Optimal Protamine Dosing for Heparin Reversal Following Cardiopulmonary Bypass
Study Details
Study Description
Brief Summary
The purpose of this study is to compare two different dosing strategies of a drug named protamine.
| Condition or Disease | Intervention/Treatment | Phase |
|---|---|---|
|
Phase 4 |
Study Design
Arms and Interventions
| Arm | Intervention/Treatment |
|---|---|
| Experimental: Fixed Dose Protamine group Participants in the group will receive a one time dose of 250 mg Protamine to reverse heparin during the standard cardiopulmonary bypass management during cardiac surgery. |
Drug: Protamine fixed dose
250 mg of protamine intravenously (IV), one time use
|
| Active Comparator: Ratio Dose Protamine Group Participants in the group will receive a ratio dose of Protamine in a 1mg per 100 units of heparin ratio to reverse heparin during the standard cardiopulmonary bypass management during cardiac surgery. |
Drug: Protamine ratio dose
1mg of protamine per 100 units of heparin given intravenously (IV), one time use
|
Outcome Measures
Primary Outcome Measures
- Change in activated clotting time [Baseline (before start of surgery), up to 4 hours (after cardiopulmonary bypass srugery)]

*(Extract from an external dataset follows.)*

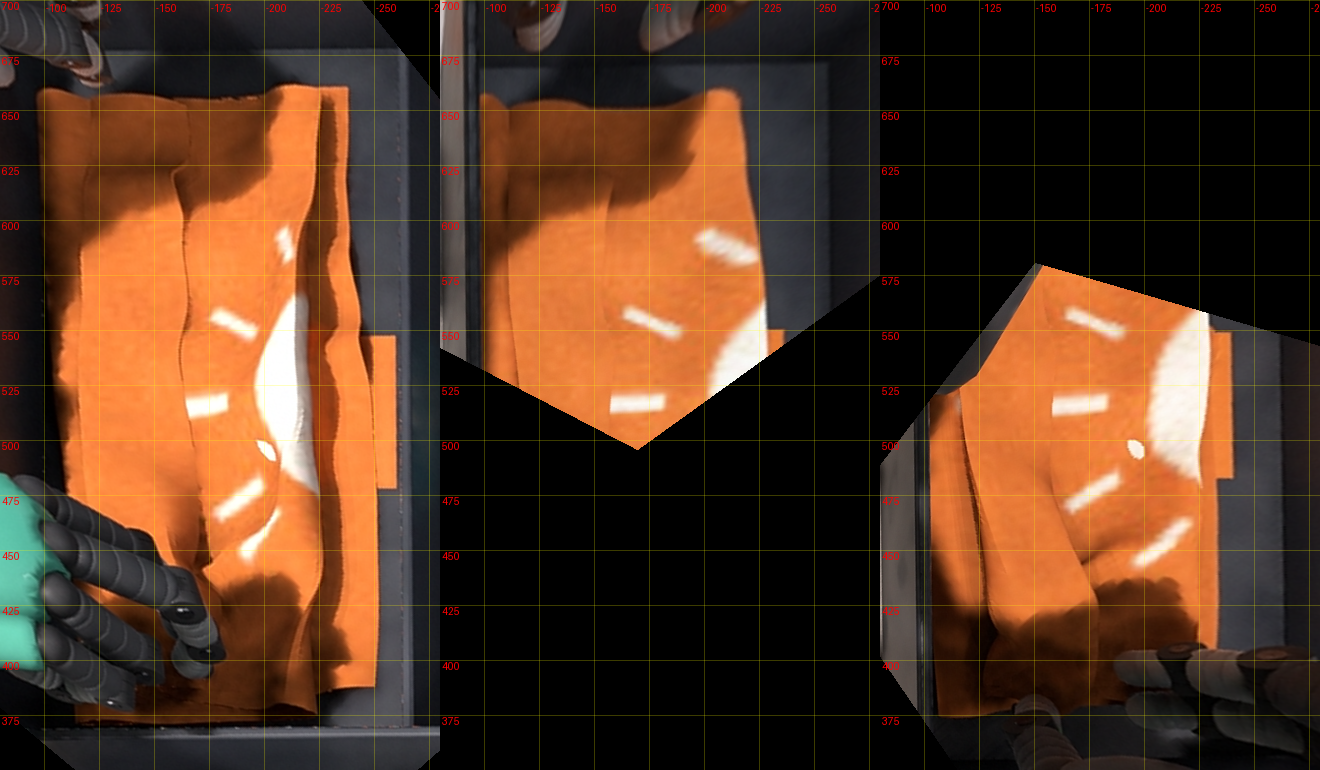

Activated clotting times will be measured using standard coagulation monitor
Secondary Outcome Measures
- Additional protamine dosing [Up to 4 hours]

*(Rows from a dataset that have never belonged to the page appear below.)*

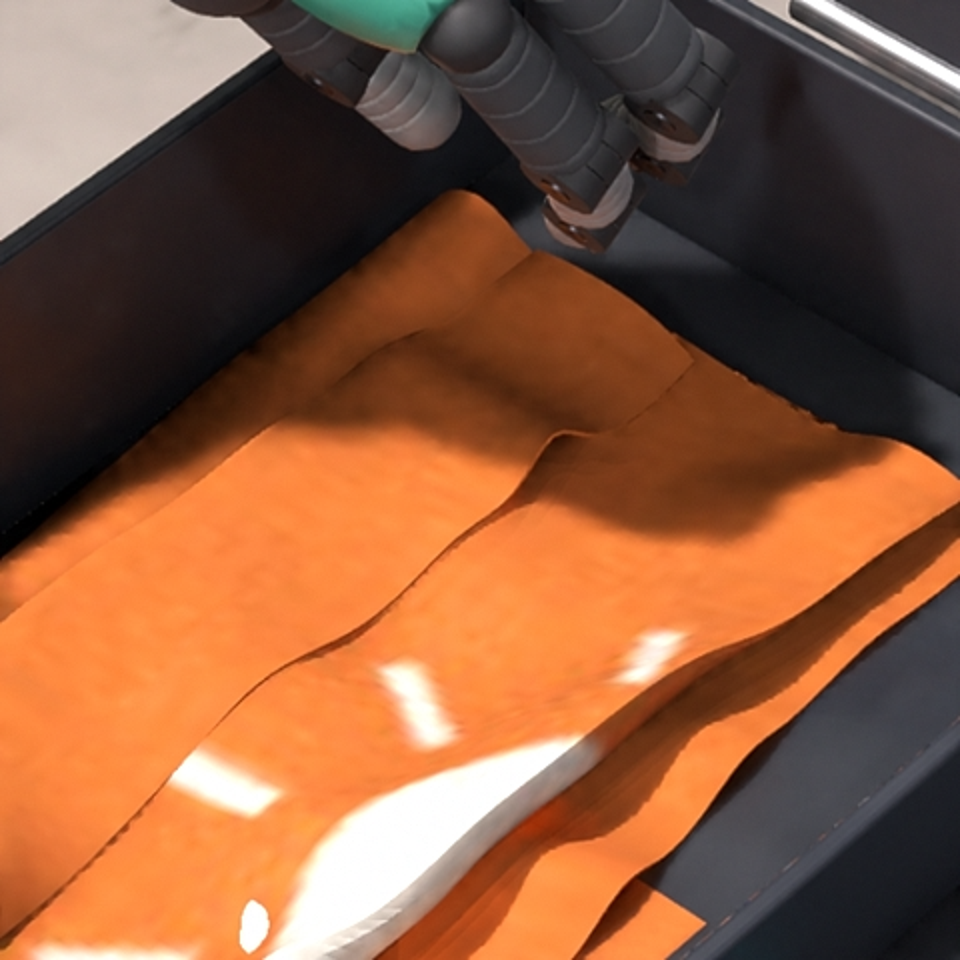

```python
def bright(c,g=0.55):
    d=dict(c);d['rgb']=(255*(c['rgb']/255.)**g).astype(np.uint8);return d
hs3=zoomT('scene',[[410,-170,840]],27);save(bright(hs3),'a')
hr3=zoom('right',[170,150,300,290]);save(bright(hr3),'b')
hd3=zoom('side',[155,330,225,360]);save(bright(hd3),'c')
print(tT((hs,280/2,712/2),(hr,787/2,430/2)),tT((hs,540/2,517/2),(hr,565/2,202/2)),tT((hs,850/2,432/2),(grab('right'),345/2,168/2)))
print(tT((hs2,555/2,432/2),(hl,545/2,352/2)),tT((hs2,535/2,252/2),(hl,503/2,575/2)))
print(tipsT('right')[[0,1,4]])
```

Additional protamine dose will be measured in milligrams (mg)
- Chest tube output [Up to 24 hours]
Measured in milliliters (ml)
- Units of red blood cells transfused [Up to 4 hours]
measured in units
Eligibility Criteria
Criteria
Inclusion Criteria:
-
Patients greater than or equal to 18 years of age undergoing elective cardiac surgery with cardiopulmonary bypass.
-
Patients must that have a calculated protamine dose greater than 250 mg based on standard 1:1 initial heparin to protamine dosing calculation.
Exclusion Criteria:
-
Patients who are under 18 years of age or pregnant.
-
Patients undergoing emergency surgery (ASA class E).
-
Patients with known coagulation disorders.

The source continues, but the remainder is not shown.